The aim of the present study is to derive optimized post heat treatment temperatures to get a proper formability for Ti/STS409L/Ti clad materials. These clad materials were fabricated by cold rolling followed by a post heat treatment process for 10 minutes at temperatures ranging from $500^{\circ}C$ to $850^{\circ}C$. The microstructure of the interface was observed using a Scanning Electron Microscope(SEM) and an Energy Dispersive X-ray Analyser(EDX) in order to investigate the effects of post heat treatment on the bonding properties of the Ti/STS409L/Ti clad materials. Diffusion bonding was observed at the interfaces with a diffusion layer thickness increasing with the post heat treatment temperature. The diffusion layer was composed of a type of(${\varepsilon}+{\zeta}$) intermetallic compound containing additional elements, namely, Fe, Ti and Ni.

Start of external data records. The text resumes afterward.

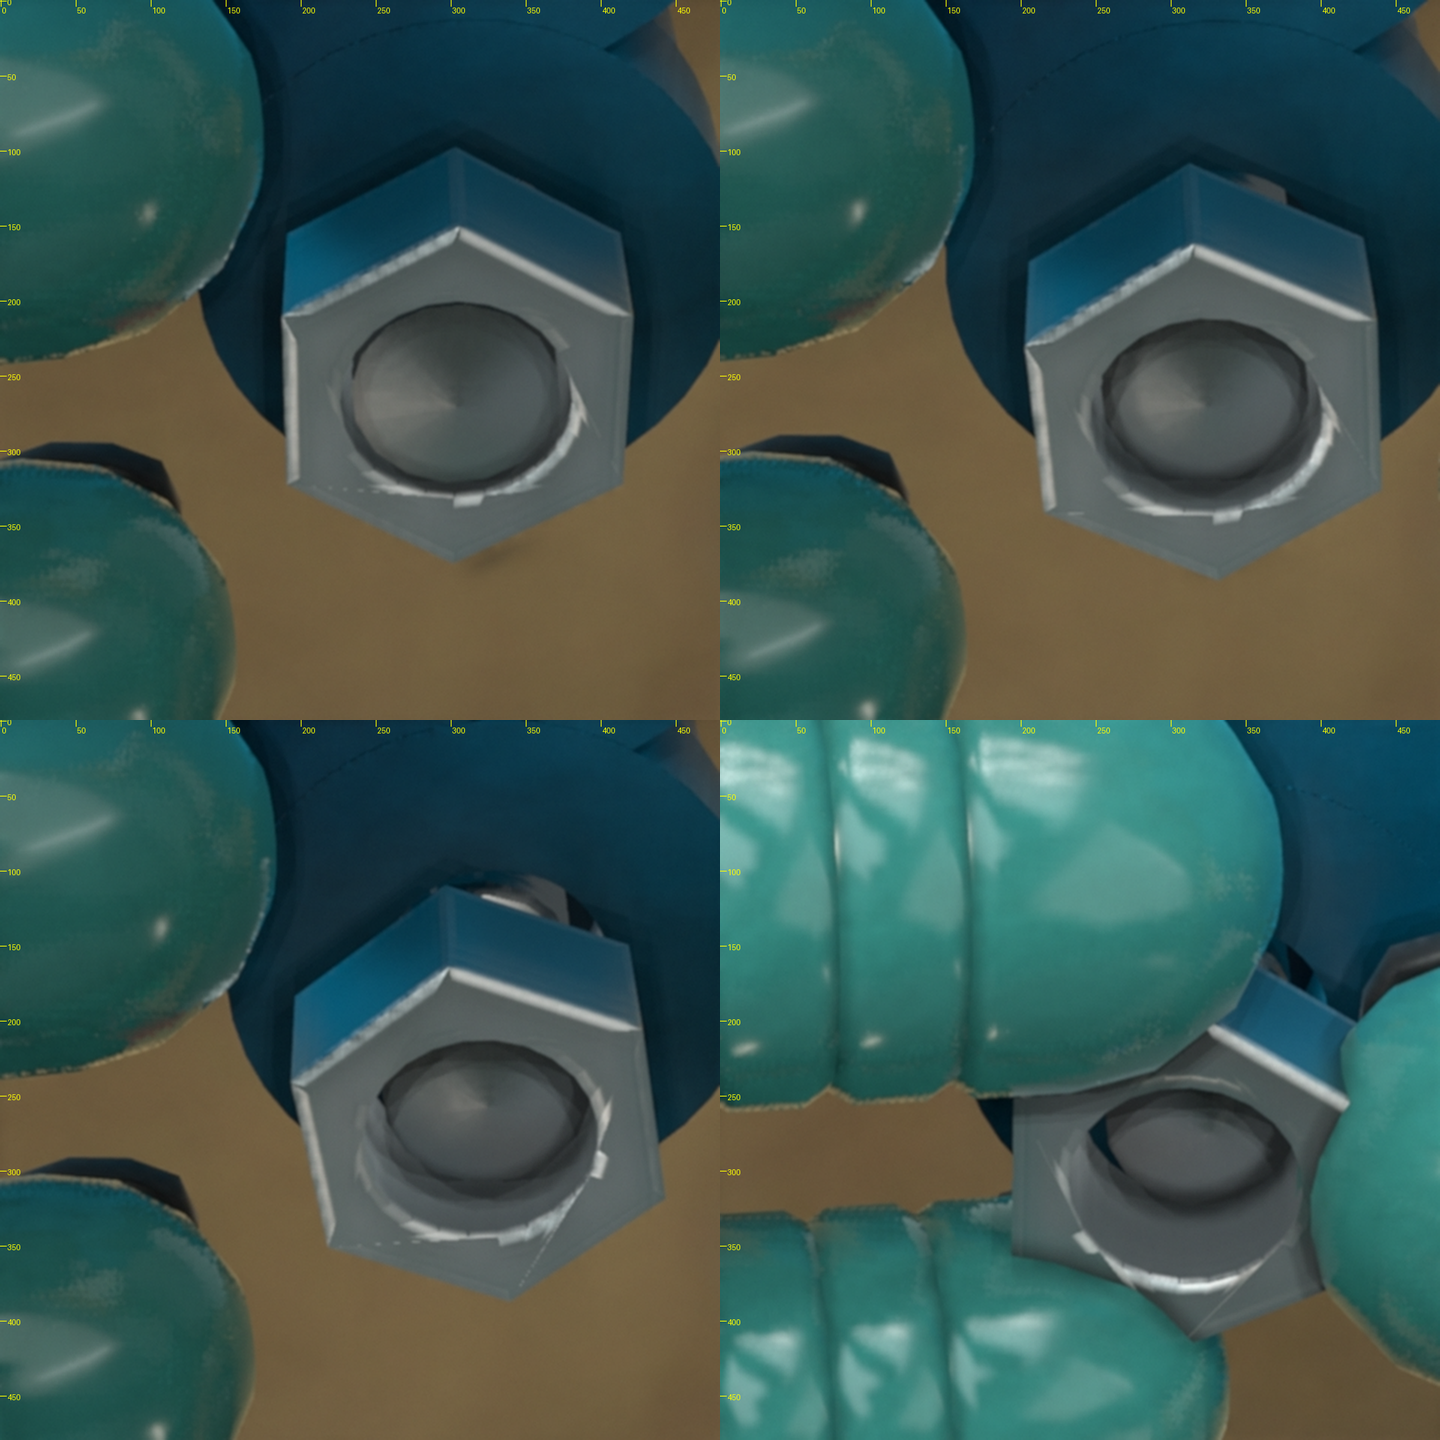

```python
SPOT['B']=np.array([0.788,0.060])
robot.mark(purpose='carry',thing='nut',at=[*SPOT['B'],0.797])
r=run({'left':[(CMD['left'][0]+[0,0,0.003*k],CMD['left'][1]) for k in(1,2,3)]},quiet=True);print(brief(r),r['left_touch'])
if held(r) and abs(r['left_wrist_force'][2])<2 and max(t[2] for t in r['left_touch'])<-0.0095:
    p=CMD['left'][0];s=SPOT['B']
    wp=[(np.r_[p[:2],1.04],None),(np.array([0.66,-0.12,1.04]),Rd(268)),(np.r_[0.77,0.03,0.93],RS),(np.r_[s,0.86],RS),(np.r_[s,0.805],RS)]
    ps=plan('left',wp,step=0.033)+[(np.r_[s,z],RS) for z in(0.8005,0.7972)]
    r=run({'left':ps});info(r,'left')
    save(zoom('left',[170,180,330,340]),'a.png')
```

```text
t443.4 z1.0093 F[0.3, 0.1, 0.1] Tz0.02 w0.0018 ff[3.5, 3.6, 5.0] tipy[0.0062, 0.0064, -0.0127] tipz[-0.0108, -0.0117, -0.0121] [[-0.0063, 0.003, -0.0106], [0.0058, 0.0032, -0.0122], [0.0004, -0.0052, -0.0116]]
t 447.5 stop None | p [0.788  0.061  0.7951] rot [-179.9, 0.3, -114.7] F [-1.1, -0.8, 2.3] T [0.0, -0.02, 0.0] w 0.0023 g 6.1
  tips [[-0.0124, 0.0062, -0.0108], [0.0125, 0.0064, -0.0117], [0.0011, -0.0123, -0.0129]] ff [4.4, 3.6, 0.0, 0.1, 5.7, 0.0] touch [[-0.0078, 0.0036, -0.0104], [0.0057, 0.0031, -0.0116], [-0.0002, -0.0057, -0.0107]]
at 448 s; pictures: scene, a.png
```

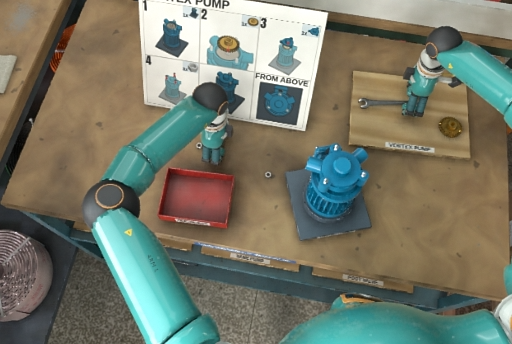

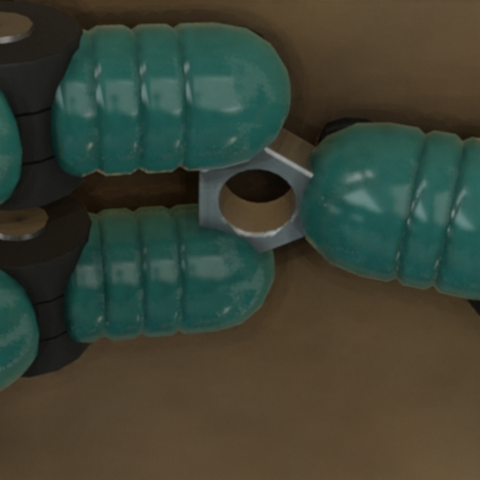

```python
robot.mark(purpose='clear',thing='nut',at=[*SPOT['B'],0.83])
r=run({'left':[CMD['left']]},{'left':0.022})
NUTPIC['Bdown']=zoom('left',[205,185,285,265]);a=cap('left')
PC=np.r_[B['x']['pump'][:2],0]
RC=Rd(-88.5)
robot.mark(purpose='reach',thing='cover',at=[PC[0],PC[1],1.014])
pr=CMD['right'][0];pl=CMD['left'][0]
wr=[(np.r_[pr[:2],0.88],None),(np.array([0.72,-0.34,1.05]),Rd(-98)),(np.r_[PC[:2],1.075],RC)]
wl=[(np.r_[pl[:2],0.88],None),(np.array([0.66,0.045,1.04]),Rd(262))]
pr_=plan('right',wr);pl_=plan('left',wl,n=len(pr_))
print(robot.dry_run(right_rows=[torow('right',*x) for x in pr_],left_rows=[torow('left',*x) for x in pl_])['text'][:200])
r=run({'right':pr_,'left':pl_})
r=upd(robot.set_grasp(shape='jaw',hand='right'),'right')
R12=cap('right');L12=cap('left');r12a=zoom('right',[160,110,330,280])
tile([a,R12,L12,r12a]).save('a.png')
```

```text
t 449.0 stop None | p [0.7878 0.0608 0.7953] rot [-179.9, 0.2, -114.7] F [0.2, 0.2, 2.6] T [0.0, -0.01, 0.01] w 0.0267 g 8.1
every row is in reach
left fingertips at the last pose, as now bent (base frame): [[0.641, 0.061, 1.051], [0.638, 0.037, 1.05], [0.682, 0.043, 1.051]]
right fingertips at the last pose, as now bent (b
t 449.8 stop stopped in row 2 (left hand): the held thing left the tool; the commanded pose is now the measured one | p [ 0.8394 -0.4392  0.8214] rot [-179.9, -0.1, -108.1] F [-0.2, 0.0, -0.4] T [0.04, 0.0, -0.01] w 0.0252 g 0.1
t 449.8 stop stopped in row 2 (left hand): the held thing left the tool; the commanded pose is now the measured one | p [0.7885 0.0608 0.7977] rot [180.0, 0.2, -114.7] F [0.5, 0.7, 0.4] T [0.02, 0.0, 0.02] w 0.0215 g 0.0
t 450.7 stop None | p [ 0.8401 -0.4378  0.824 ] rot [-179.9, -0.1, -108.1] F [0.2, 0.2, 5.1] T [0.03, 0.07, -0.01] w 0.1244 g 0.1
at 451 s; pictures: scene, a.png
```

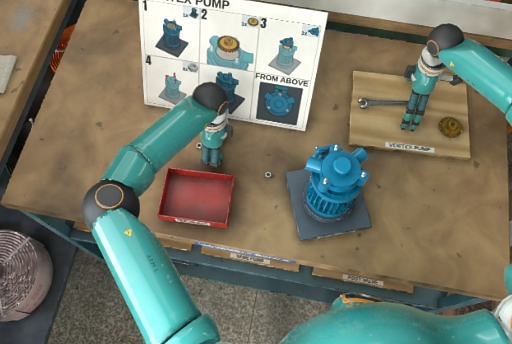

The micro Knoop hardness of the Ti/STS409L interfaces was found to increase with heat treatment up to $800^{\circ}C$ and then decrease for temperatures rising up to $850^{\circ}C$. The tensile strength was shown to decrease for heat treatment temperature increasing to $750^{\circ}C$ and then increase rapidly for temperature rising up to $850^{\circ}C$. A post heat treatment temperature range of $700{\sim}750^{\circ}C$ was found to optimize the formability of Ti/STS409L/Ti clad materials.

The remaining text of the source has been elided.